The first order of business for the 44th Parliament was the election of a House Speaker, and Liberal MP Anthony Rota was re-elected to that position, which he also held in the last Parliament, beating out six other candidates.
“I am very honoured to be up here, both politically and personally,” Rota said after being escorted to the throne by Prime Minister Justin Trudeau and Leader of the Official Opposition Erin O’Toole.
“This is something that I know I will treasure for the rest of my life. And I guess one of the good things about being Speaker is I probably upset both sides equally, so I appreciate you,” Rota said.
Party leaders all congratulated Rota on his appointment.
“There will be moments when we will get caught up in heated debate and when that happens we will have you, Mr. Speaker, to guide us back on track,” Trudeau said.
“You’ve been able to preside through a difficult time of our pandemic, making sure the light of our democracy did not flicker during this time,” said O’Toole.
Bloc Québécois Leader Yves-François Blanchet and NDP Leader Jagmeet Singh both said Rota’s re-election demonstrates that he has the confidence of the House.

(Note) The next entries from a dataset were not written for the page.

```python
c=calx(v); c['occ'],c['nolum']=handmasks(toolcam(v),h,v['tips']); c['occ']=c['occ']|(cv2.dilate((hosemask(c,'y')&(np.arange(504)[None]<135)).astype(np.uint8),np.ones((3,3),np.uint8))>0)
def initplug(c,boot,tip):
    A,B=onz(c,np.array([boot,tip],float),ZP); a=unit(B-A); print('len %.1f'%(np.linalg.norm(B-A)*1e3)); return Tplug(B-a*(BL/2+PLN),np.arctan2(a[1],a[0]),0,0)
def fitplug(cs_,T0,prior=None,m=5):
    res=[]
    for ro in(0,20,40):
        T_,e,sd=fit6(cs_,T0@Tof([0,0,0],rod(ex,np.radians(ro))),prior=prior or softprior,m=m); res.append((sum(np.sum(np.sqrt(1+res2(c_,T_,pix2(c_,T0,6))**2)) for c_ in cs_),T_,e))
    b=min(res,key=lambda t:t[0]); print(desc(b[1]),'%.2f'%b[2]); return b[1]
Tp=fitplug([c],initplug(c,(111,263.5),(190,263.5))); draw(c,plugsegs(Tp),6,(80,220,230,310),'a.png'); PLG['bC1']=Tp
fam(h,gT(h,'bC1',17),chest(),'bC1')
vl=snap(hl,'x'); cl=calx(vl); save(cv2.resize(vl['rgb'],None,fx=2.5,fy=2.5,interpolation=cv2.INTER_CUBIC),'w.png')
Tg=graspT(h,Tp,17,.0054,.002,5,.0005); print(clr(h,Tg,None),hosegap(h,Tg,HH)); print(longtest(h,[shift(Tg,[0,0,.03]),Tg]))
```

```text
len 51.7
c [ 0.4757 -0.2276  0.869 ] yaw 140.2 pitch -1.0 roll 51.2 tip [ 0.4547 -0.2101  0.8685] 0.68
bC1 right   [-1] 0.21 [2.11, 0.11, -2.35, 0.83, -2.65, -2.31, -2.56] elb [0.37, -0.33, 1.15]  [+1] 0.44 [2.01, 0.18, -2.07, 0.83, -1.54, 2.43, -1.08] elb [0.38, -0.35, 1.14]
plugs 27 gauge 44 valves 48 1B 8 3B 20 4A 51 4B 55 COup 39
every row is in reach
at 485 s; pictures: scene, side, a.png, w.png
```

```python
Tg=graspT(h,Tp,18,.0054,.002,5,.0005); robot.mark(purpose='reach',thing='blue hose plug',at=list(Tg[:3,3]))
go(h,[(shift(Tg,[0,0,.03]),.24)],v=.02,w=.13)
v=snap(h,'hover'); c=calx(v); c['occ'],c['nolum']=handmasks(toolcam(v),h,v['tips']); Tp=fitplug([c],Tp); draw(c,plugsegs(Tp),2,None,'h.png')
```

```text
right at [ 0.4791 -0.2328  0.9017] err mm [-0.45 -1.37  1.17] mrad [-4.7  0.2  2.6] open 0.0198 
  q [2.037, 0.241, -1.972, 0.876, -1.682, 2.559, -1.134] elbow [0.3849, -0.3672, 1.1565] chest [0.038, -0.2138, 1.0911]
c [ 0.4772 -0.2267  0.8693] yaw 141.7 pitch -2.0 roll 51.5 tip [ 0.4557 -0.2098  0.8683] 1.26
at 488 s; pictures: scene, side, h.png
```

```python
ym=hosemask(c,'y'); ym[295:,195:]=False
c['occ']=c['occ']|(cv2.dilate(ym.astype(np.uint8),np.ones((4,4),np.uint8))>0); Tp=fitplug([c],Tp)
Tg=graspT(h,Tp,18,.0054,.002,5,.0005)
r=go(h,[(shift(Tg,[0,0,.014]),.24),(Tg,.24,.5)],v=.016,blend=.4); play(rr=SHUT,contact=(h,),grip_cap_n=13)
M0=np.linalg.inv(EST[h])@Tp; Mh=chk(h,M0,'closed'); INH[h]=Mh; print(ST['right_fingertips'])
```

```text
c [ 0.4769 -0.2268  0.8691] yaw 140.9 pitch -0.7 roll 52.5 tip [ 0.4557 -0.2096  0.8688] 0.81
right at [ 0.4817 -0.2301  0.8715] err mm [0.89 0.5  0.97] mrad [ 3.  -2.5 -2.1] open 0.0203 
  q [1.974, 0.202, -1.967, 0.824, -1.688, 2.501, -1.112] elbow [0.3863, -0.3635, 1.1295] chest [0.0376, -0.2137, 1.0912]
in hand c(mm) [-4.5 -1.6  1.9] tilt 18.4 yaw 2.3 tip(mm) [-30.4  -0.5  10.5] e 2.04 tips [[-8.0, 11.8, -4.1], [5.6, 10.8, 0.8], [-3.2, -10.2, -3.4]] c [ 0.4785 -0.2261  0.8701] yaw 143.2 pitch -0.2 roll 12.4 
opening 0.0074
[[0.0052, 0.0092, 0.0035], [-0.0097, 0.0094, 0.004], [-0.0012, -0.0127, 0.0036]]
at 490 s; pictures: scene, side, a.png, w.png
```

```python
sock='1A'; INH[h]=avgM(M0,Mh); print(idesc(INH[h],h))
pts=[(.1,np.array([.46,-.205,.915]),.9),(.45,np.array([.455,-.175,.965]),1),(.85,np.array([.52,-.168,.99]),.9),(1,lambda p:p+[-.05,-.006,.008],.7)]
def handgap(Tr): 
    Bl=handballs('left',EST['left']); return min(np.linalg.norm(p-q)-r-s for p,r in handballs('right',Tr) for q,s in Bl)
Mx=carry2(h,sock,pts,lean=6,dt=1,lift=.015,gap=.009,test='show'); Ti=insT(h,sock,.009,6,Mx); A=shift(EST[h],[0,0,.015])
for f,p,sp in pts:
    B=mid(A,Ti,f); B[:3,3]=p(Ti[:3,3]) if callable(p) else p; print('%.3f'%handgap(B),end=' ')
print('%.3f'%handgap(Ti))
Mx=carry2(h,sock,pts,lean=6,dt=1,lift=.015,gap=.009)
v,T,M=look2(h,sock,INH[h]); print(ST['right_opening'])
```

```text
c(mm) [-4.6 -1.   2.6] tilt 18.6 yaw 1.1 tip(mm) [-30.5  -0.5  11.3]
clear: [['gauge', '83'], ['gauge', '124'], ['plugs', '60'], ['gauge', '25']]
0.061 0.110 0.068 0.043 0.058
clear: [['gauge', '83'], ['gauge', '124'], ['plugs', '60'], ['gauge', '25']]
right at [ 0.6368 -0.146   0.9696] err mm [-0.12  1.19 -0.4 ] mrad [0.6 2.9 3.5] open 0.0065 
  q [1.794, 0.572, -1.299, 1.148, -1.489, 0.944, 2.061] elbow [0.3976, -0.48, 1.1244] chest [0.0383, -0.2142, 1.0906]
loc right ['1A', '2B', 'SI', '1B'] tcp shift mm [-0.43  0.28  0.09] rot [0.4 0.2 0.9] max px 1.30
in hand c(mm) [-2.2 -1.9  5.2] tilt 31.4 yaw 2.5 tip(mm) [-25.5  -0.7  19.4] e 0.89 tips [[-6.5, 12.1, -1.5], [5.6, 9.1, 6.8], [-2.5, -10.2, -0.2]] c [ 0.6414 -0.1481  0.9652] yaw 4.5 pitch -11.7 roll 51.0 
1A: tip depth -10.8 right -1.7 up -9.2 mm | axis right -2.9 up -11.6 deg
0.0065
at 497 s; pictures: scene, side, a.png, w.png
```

With the last Parliament having worked in a hybrid format since May 2020, with some MPs participating remotely due to the pandemic, the House of Commons looked remarkably full for its opening session on Nov. 22.
While the Conservatives and the Bloc are against the continuation of hybrid sittings, the Liberals, NDP, and Greens want to maintain the format where some MPs can join the sessions virtually.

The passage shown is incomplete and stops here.